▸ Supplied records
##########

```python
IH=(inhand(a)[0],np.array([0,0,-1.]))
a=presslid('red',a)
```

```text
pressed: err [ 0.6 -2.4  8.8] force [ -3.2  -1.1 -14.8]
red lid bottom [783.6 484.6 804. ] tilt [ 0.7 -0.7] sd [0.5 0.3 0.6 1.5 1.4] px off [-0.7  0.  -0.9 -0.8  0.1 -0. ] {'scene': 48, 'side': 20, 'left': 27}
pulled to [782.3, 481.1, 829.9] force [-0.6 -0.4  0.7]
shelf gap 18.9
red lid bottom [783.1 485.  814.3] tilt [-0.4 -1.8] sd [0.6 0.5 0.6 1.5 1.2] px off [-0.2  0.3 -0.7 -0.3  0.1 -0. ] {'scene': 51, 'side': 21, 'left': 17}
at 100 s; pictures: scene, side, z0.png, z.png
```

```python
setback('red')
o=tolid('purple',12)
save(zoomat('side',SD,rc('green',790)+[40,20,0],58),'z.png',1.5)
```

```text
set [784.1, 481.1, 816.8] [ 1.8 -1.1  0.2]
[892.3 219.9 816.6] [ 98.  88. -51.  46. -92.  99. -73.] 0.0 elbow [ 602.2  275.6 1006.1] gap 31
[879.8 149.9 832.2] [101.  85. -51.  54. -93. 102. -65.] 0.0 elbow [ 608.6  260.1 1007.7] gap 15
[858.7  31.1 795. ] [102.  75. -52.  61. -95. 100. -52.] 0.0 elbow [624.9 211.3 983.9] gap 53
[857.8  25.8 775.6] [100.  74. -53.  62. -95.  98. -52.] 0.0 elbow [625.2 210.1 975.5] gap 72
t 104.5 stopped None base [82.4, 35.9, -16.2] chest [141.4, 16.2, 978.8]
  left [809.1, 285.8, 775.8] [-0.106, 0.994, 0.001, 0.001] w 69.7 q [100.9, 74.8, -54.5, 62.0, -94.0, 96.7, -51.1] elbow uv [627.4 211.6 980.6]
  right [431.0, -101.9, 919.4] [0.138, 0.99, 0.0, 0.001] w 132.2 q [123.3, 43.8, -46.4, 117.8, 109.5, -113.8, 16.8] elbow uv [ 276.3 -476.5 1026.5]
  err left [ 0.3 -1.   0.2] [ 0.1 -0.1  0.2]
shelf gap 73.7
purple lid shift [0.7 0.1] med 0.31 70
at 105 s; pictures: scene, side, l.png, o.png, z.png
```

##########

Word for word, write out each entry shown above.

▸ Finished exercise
```python
IH=(inhand(a)[0],np.array([0,0,-1.]))
a=presslid('red',a)
```

```text
pressed: err [ 0.6 -2.4  8.8] force [ -3.2  -1.1 -14.8]
red lid bottom [783.6 484.6 804. ] tilt [ 0.7 -0.7] sd [0.5 0.3 0.6 1.5 1.4] px off [-0.7  0.  -0.9 -0.8  0.1 -0. ] {'scene': 48, 'side': 20, 'left': 27}
pulled to [782.3, 481.1, 829.9] force [-0.6 -0.4  0.7]
shelf gap 18.9
red lid bottom [783.1 485.  814.3] tilt [-0.4 -1.8] sd [0.6 0.5 0.6 1.5 1.2] px off [-0.2  0.3 -0.7 -0.3  0.1 -0. ] {'scene': 51, 'side': 21, 'left': 17}
at 100 s; pictures: scene, side, z0.png, z.png
```

```python
setback('red')
o=tolid('purple',12)
save(zoomat('side',SD,rc('green',790)+[40,20,0],58),'z.png',1.5)
```

```text
set [784.1, 481.1, 816.8] [ 1.8 -1.1  0.2]
[892.3 219.9 816.6] [ 98.  88. -51.  46. -92.  99. -73.] 0.0 elbow [ 602.2  275.6 1006.1] gap 31
[879.8 149.9 832.2] [101.  85. -51.  54. -93. 102. -65.] 0.0 elbow [ 608.6  260.1 1007.7] gap 15
[858.7  31.1 795. ] [102.  75. -52.  61. -95. 100. -52.] 0.0 elbow [624.9 211.3 983.9] gap 53
[857.8  25.8 775.6] [100.  74. -53.  62. -95.  98. -52.] 0.0 elbow [625.2 210.1 975.5] gap 72
t 104.5 stopped None base [82.4, 35.9, -16.2] chest [141.4, 16.2, 978.8]
  left [809.1, 285.8, 775.8] [-0.106, 0.994, 0.001, 0.001] w 69.7 q [100.9, 74.8, -54.5, 62.0, -94.0, 96.7, -51.1] elbow uv [627.4 211.6 980.6]
  right [431.0, -101.9, 919.4] [0.138, 0.99, 0.0, 0.001] w 132.2 q [123.3, 43.8, -46.4, 117.8, 109.5, -113.8, 16.8] elbow uv [ 276.3 -476.5 1026.5]
  err left [ 0.3 -1.   0.2] [ 0.1 -0.1  0.2]
shelf gap 73.7
purple lid shift [0.7 0.1] med 0.31 70
at 105 s; pictures: scene, side, l.png, o.png, z.png
```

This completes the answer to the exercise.